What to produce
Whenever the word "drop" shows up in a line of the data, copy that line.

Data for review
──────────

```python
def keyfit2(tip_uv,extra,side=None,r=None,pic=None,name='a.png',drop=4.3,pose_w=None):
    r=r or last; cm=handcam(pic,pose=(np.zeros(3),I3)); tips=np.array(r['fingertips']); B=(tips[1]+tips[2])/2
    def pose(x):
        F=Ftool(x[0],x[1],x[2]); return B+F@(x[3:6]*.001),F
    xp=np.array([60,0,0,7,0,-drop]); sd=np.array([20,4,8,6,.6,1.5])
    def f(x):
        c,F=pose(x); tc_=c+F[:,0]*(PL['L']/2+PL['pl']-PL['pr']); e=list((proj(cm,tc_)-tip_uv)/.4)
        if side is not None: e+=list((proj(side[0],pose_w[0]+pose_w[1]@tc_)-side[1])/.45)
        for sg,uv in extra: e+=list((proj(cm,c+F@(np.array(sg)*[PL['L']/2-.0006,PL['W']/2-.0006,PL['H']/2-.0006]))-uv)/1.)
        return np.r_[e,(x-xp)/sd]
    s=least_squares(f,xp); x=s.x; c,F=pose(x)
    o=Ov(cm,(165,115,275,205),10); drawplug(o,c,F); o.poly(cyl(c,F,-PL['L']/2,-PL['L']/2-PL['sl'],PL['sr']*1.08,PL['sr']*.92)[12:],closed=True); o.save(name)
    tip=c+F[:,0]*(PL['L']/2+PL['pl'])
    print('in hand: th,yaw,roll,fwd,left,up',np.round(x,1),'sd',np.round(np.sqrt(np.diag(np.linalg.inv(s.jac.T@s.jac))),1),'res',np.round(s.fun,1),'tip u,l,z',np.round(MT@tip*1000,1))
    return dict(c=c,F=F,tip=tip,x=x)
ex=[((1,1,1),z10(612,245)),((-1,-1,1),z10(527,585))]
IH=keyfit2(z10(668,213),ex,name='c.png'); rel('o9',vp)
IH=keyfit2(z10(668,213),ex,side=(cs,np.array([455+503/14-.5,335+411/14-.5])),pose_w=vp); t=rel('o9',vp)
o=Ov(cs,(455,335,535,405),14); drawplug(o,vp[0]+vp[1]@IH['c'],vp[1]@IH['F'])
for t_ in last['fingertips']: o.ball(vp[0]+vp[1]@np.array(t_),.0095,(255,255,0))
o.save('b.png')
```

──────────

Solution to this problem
def keyfit2(tip_uv,extra,side=None,r=None,pic=None,name='a.png',drop=4.3,pose_w=None):
    xp=np.array([60,0,0,7,0,-drop]); sd=np.array([20,4,8,6,.6,1.5])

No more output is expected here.